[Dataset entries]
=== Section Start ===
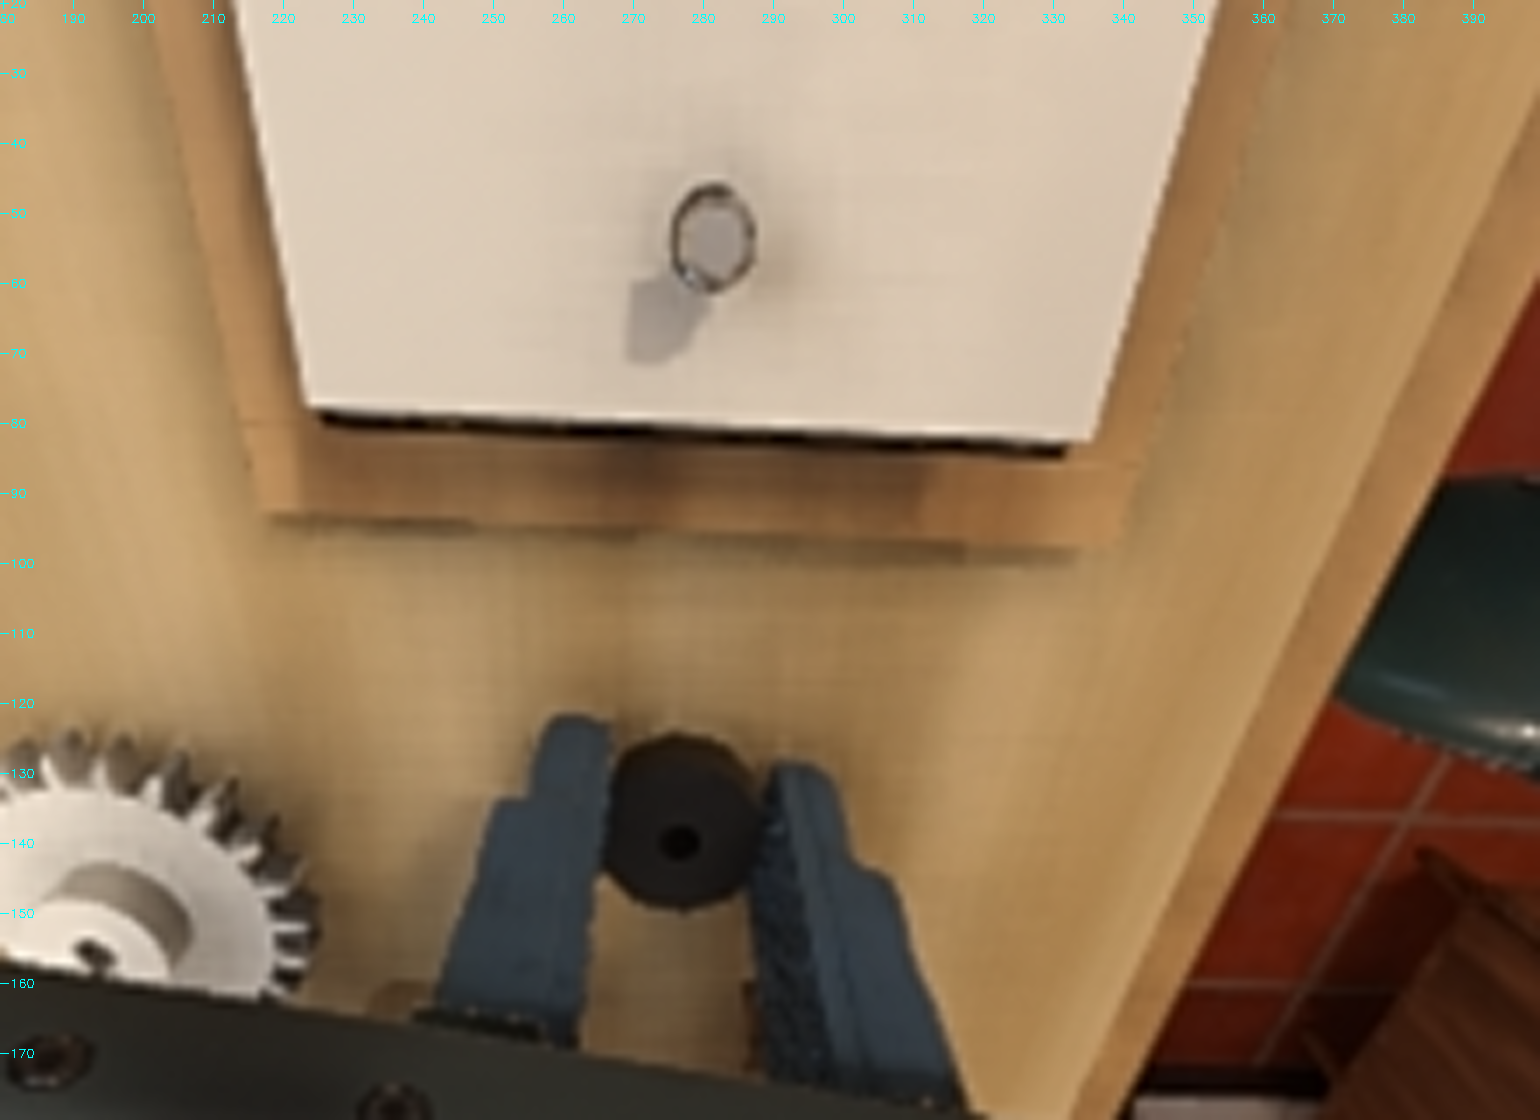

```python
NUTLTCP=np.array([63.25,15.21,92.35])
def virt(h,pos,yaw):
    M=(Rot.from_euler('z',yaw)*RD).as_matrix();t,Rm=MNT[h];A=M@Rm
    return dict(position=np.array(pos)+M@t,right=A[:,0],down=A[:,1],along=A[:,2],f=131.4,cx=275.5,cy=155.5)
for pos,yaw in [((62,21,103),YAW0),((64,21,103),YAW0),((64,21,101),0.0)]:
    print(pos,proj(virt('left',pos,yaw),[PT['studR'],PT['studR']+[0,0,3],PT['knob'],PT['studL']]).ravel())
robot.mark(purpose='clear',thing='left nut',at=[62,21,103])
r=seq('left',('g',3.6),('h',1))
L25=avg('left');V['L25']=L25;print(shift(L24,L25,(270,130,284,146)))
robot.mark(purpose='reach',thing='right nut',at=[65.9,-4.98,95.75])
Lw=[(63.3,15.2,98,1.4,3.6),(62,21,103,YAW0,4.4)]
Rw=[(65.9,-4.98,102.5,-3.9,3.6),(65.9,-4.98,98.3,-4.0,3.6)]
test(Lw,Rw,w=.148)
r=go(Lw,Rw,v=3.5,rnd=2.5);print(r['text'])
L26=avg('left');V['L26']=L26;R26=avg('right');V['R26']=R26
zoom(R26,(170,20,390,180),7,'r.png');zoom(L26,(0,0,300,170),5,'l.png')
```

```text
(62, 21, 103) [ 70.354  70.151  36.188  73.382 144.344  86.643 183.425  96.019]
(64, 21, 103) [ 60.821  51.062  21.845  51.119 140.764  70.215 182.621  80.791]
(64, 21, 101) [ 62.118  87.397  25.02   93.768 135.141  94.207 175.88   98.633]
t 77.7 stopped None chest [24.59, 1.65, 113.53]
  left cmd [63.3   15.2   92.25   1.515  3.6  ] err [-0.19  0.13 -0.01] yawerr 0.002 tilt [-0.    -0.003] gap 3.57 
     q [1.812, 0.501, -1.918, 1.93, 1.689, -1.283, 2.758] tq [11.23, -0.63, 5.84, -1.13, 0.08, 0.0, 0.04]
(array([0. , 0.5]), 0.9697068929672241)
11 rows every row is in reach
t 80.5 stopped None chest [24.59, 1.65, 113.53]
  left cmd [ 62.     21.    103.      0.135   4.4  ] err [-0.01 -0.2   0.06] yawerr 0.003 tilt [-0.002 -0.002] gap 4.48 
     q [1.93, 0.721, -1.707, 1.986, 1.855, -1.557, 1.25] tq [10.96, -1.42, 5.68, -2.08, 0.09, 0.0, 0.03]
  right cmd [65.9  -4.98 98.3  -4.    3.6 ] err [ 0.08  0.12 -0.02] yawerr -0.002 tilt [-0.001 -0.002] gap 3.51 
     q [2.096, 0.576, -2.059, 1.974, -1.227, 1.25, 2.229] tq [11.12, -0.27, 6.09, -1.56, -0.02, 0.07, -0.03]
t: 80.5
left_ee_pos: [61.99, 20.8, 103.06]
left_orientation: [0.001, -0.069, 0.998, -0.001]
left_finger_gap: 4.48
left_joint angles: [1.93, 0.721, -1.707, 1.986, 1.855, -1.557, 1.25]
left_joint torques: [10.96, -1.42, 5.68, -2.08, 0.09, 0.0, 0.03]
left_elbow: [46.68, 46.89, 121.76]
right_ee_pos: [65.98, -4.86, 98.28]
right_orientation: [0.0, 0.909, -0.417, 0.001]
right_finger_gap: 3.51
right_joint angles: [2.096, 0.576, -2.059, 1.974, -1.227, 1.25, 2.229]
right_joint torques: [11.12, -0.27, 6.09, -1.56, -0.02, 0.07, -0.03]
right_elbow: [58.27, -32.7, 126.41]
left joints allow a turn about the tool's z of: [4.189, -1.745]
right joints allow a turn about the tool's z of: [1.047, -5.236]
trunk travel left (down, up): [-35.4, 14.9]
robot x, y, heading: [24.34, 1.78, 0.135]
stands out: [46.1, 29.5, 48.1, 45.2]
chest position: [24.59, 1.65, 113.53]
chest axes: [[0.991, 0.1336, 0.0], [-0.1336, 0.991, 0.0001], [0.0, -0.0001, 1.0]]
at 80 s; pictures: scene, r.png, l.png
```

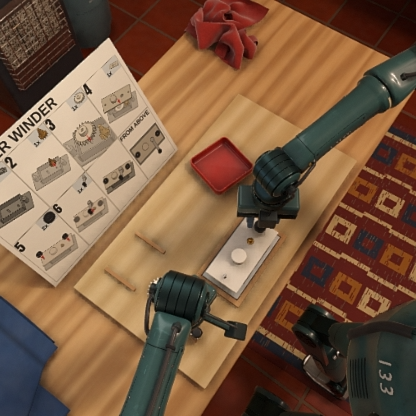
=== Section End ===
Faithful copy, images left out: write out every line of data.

```python
NUTLTCP=np.array([63.25,15.21,92.35])
def virt(h,pos,yaw):
    M=(Rot.from_euler('z',yaw)*RD).as_matrix();t,Rm=MNT[h];A=M@Rm
    return dict(position=np.array(pos)+M@t,right=A[:,0],down=A[:,1],along=A[:,2],f=131.4,cx=275.5,cy=155.5)
for pos,yaw in [((62,21,103),YAW0),((64,21,103),YAW0),((64,21,101),0.0)]:
    print(pos,proj(virt('left',pos,yaw),[PT['studR'],PT['studR']+[0,0,3],PT['knob'],PT['studL']]).ravel())
robot.mark(purpose='clear',thing='left nut',at=[62,21,103])
r=seq('left',('g',3.6),('h',1))
L25=avg('left');V['L25']=L25;print(shift(L24,L25,(270,130,284,146)))
robot.mark(purpose='reach',thing='right nut',at=[65.9,-4.98,95.75])
Lw=[(63.3,15.2,98,1.4,3.6),(62,21,103,YAW0,4.4)]
Rw=[(65.9,-4.98,102.5,-3.9,3.6),(65.9,-4.98,98.3,-4.0,3.6)]
test(Lw,Rw,w=.148)
r=go(Lw,Rw,v=3.5,rnd=2.5);print(r['text'])
L26=avg('left');V['L26']=L26;R26=avg('right');V['R26']=R26
zoom(R26,(170,20,390,180),7,'r.png');zoom(L26,(0,0,300,170),5,'l.png')
```

```text
(62, 21, 103) [ 70.354  70.151  36.188  73.382 144.344  86.643 183.425  96.019]
(64, 21, 103) [ 60.821  51.062  21.845  51.119 140.764  70.215 182.621  80.791]
(64, 21, 101) [ 62.118  87.397  25.02   93.768 135.141  94.207 175.88   98.633]
t 77.7 stopped None chest [24.59, 1.65, 113.53]
  left cmd [63.3   15.2   92.25   1.515  3.6  ] err [-0.19  0.13 -0.01] yawerr 0.002 tilt [-0.    -0.003] gap 3.57 
     q [1.812, 0.501, -1.918, 1.93, 1.689, -1.283, 2.758] tq [11.23, -0.63, 5.84, -1.13, 0.08, 0.0, 0.04]
(array([0. , 0.5]), 0.9697068929672241)
11 rows every row is in reach
t 80.5 stopped None chest [24.59, 1.65, 113.53]
  left cmd [ 62.     21.    103.      0.135   4.4  ] err [-0.01 -0.2   0.06] yawerr 0.003 tilt [-0.002 -0.002] gap 4.48 
     q [1.93, 0.721, -1.707, 1.986, 1.855, -1.557, 1.25] tq [10.96, -1.42, 5.68, -2.08, 0.09, 0.0, 0.03]
  right cmd [65.9  -4.98 98.3  -4.    3.6 ] err [ 0.08  0.12 -0.02] yawerr -0.002 tilt [-0.001 -0.002] gap 3.51 
     q [2.096, 0.576, -2.059, 1.974, -1.227, 1.25, 2.229] tq [11.12, -0.27, 6.09, -1.56, -0.02, 0.07, -0.03]
t: 80.5
left_ee_pos: [61.99, 20.8, 103.06]
left_orientation: [0.001, -0.069, 0.998, -0.001]
left_finger_gap: 4.48
left_joint angles: [1.93, 0.721, -1.707, 1.986, 1.855, -1.557, 1.25]
left_joint torques: [10.96, -1.42, 5.68, -2.08, 0.09, 0.0, 0.03]
left_elbow: [46.68, 46.89, 121.76]
right_ee_pos: [65.98, -4.86, 98.28]
right_orientation: [0.0, 0.909, -0.417, 0.001]
right_finger_gap: 3.51
right_joint angles: [2.096, 0.576, -2.059, 1.974, -1.227, 1.25, 2.229]
right_joint torques: [11.12, -0.27, 6.09, -1.56, -0.02, 0.07, -0.03]
right_elbow: [58.27, -32.7, 126.41]
left joints allow a turn about the tool's z of: [4.189, -1.745]
right joints allow a turn about the tool's z of: [1.047, -5.236]
trunk travel left (down, up): [-35.4, 14.9]
robot x, y, heading: [24.34, 1.78, 0.135]
stands out: [46.1, 29.5, 48.1, 45.2]
chest position: [24.59, 1.65, 113.53]
chest axes: [[0.991, 0.1336, 0.0], [-0.1336, 0.991, 0.0001], [0.0, -0.0001, 1.0]]
at 80 s; pictures: scene, r.png, l.png
```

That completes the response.